= Christopher D. Patton =

Canadian poet (born 1969)

Christopher Patton (born 1969) is a Canadian poet.

Patton received a $10,000 writing grant from the Canada Council for the Arts in 1998, and has written at Yaddo and the MacDowell Colony. Characteristic subjects in Patton's writing include nature, spiritual experience, the connection between those two, and what it means to see. His poetry has been published in literary journals such as The Paris Review, The Antioch Review, Western Humanities Review, FIELD, and The Fiddlehead. Some of his poems were published in The New Canon: An Anthology of Canadian Poetry (Carmine Starnino, 2006).

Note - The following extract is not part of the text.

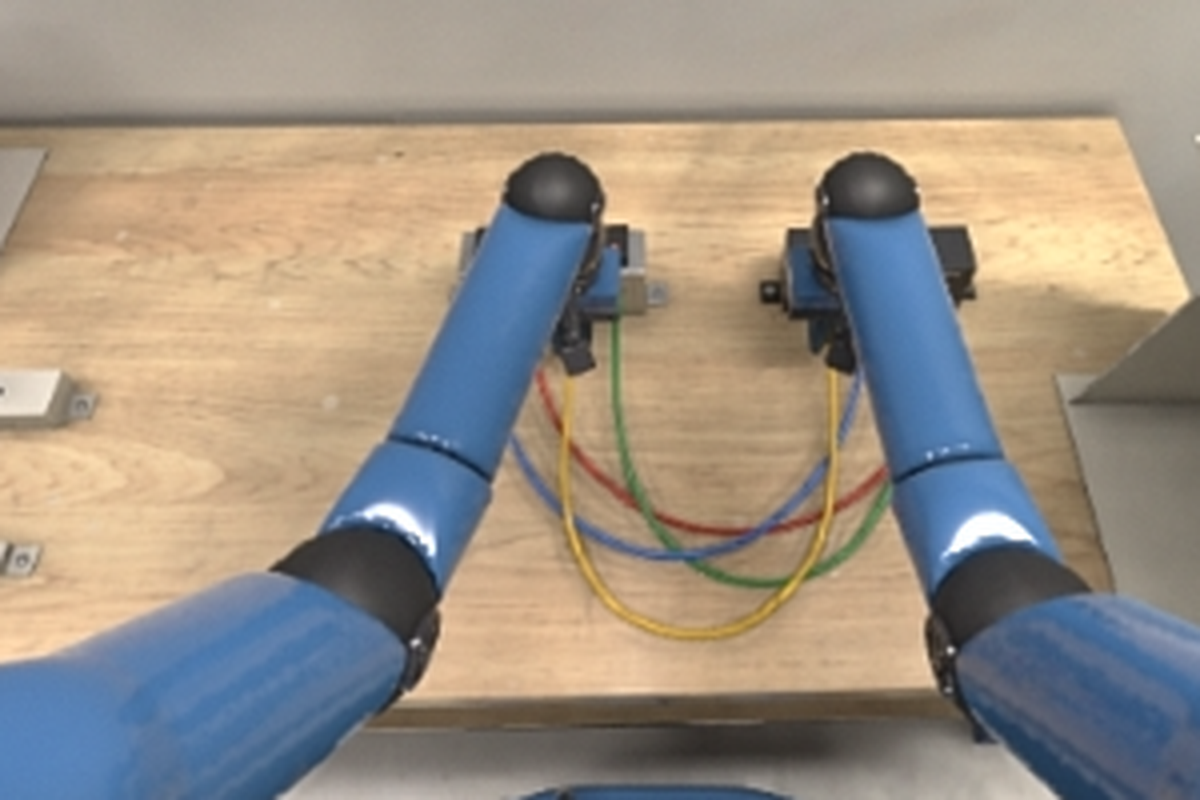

Patton's children's book Jack Pine, illustrated by Cybèle Young, was published in July 2007 by Groundwood Books. In 2008 the Vancouver Opera commissioned a children's opera based on Jack Pine, to be performed by the Vancouver Opera in Schools touring ensemble. The opera, composed by British Columbian songwriter Veda Hille, toured British Columbia schools throughout 2009.

Patton was awarded the Bernard F. Connors Prize for Poetry for his "Broken Ground", chosen "the finest poem over 200 lines published in The Paris Review" in 2000. "Broken Ground" was included in Patton's first book of poetry, Ox, which was published by Véhicule Press in September 2007. Ox was selected as a finalist for the 2008 Dorothy Livesay Poetry Prize.